Sgt. Pepper's Lonely Hearts Club Band
In 1988, NME got in on the ground floor of the burgeoning turn-of-the-‘90s fad for tribute compilations when it released Sgt. Pepper Knew My Father, a song-for-song recreation of the Beatles’ Sgt. Pepper’s Lonely Hearts Club Band by various artists with popular or cult followings in the UK, including several tracks that have held up quite well by the likes of the Fall, Courtney Pine, and Sonic Youth.

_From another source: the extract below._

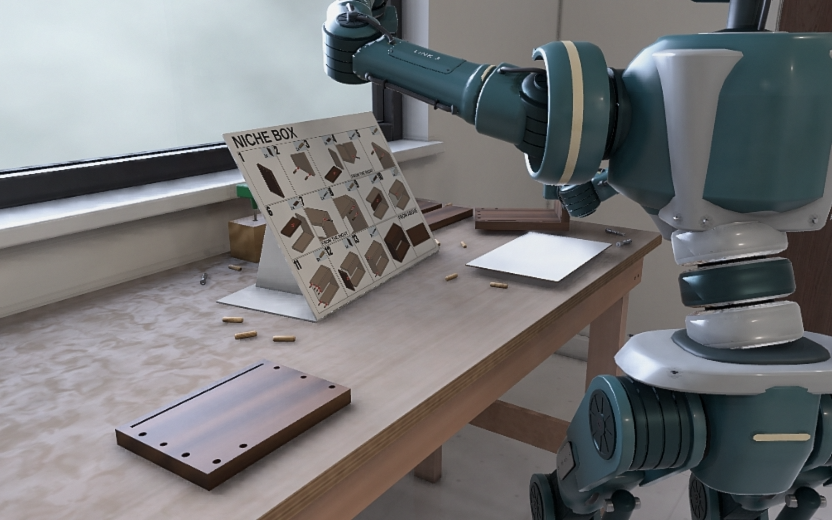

At the time, the original album had recently been the subject of much 20th-anniversary fawning by midlife-ing Baby Boomers, but in hipper circles its rep was in the shitter, as undergroundists vastly preferred a heavier psychedelia stripped of that acutely Barrett/McCartney/Davies’ penchant for Edwardian whimsy. In just a few years, the rise of Brtipop would slow much alt-handwaving of the Beatles’ legacy, but in 1988, the advance guard would have been happy to bury it. Accordingly, much of Sgt. Pepper Knew My Father drips with a viscous irony. The Scottish soul-pop band Hue and Cry attempted a pretty drastic transformation of “Fixing a Hole,” but it falls short of its ambitions. The Three Wize Men’s version of the title song is similarly transformative, and it certainly has moments, but it’s acutely ‘80s UK hip-hop, of which I’m really not a fan. YMMV, of course. Wet Wet Wet’s version of “With A Little Help From My Friends” is icky and fey, and only merits mentioning because that band was a big enough deal at the time that they alone probably accounted for at least half of the copies of the record sold. The Triffids’ version of “Good Morning Good Morning” is not only the worst thing on the album, it might be the worst thing period.
The comp shines more brightly when its artists aren’t afraid to get weird without trying to erase the source material. The Wedding Present’s contribution, an amped-up version of “Getting Better” with Talulah Gosh’s Amelia Fletcher, is exactly as you’d expect that band to perform the Beatles—poppy and bouncy, yet aggressive and clamorous as all hell. Sonic Youth, in the thick of their dense, twisty, and epic Daydream Nation era, are a beautiful match for George Harrison’s raga-rock freakout “Within You/Without You,” and in fact that cover eventually re-emerged on one of Daydream Nation‘s later reissues. The very very eccentric Frank Sidebottom—the spherically-headed masked singer who inspired the 2014 film Frank—does an absolutely wonderful remake of the very very eccentric John Lennon music hall paean “Being for the Benefit of Mr. Kite.” The Courtney Pine Quartet’s instrumental take on “When I’m Sixty Four” is a tremendously fun piece of lounge jazz. But the original album’s great set-piece—“A Day in the Life”—is also the tribute’s huge closer, and that song is handled with incredible reverence by the Fall. You’d figure of all bands the Fall would have been likely to go in for the piss-take, but no. It’s quite a stunner.